Можешь себе представить — меня пригласили на ужин в Мейплхерст!
Мисс Эллен прислала мне собственноручное приглашение. Ребекка Дью так и подскочила… она считала, что они ни за что не снизойдут до меня.
— Только не воображайте, что это сделано из добрых чувств. Вот увидите: они что-нибудь зловредное задумали!
Честно говоря, у меня тоже было такое ощущение.
— Наденьте свой самый красивый наряд, — приказала мне Ребекка Дью.
Я надела платье из мягкой шерсти с фиалками по кремовому фону и сделала новую прическу, которая мне очень идет.
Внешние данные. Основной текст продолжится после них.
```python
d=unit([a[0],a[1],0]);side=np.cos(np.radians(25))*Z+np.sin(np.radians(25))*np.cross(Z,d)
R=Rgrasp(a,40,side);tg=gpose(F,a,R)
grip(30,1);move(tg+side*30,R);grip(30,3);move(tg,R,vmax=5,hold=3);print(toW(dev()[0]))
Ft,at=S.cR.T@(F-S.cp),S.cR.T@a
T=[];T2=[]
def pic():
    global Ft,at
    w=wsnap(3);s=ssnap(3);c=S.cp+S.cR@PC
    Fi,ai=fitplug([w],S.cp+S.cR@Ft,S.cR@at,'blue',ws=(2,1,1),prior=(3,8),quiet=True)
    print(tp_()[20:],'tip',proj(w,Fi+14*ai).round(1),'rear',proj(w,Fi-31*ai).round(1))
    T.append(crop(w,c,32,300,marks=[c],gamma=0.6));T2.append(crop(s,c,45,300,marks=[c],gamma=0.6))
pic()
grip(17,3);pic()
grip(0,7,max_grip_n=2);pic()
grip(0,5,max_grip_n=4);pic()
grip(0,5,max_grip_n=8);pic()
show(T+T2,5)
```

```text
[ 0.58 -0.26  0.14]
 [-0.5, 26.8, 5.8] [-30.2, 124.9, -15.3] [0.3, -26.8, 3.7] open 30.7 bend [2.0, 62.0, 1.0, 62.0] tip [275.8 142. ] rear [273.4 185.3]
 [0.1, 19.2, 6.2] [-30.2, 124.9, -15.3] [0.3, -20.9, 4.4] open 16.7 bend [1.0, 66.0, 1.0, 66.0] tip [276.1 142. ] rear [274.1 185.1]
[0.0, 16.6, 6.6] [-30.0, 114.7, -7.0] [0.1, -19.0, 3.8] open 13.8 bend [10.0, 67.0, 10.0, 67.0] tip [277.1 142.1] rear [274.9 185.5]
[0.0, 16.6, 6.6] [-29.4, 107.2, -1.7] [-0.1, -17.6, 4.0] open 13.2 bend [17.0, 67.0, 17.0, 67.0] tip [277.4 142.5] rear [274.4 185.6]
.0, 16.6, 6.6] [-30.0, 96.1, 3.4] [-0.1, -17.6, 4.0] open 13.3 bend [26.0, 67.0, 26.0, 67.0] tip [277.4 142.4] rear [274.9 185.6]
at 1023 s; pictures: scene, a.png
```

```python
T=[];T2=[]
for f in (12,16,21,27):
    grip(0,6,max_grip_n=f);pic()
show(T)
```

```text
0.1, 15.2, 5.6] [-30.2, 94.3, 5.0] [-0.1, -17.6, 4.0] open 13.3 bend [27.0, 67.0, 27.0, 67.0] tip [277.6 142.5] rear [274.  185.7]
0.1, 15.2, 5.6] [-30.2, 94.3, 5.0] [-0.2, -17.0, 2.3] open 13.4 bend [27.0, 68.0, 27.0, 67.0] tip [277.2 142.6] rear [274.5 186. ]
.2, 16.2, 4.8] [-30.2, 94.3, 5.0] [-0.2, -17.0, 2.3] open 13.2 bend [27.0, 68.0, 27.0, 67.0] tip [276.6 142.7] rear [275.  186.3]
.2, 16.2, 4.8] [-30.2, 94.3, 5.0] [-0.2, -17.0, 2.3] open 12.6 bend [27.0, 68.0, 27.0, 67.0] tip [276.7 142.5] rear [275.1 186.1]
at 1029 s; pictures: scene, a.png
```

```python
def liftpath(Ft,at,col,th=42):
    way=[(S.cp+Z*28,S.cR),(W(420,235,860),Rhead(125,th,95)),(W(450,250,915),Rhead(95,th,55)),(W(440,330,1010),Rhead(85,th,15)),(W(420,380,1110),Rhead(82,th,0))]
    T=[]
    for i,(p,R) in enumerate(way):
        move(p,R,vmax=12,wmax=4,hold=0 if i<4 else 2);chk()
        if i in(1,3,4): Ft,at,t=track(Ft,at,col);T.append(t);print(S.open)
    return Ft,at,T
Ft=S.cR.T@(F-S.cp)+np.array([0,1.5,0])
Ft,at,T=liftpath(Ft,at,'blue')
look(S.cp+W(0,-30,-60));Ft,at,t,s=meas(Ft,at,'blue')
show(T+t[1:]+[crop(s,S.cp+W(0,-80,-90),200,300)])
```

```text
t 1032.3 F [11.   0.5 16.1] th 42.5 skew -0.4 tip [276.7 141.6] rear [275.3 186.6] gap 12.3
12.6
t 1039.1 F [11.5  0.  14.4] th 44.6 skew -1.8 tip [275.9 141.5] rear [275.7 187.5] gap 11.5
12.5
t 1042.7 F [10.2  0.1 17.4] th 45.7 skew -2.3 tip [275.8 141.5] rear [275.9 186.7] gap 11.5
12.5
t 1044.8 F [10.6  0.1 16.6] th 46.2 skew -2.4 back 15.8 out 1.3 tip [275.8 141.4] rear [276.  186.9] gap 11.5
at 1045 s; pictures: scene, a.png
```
Хозяйки Мейплхерста в своем роде бесподобны, и я, наверное, могла бы их полюбить, если бы они мне это позволили. Мейплхерст — красивый гордый особняк, который отгородился деревьями от соседних домов и не желает иметь с ними ничего общего. В саду у них стоит большая деревянная женская фигура, она когда-то украшала корму знаменитого корабля капитана Абрахама «Спроси ее сам», а вокруг крыльца заросли кустарниковой полыни, которую один из первых Принглов привез из Англии и посадил в саду. Еще один их предок сражался в битве при Миндене во время Семилетней войны, и его меч висит в гостиной на стене рядом с портретом капитана Абрахама. Капитан Абрахам был отцом старых хозяек Мейплхерста, и они им чрезвычайно гордятся.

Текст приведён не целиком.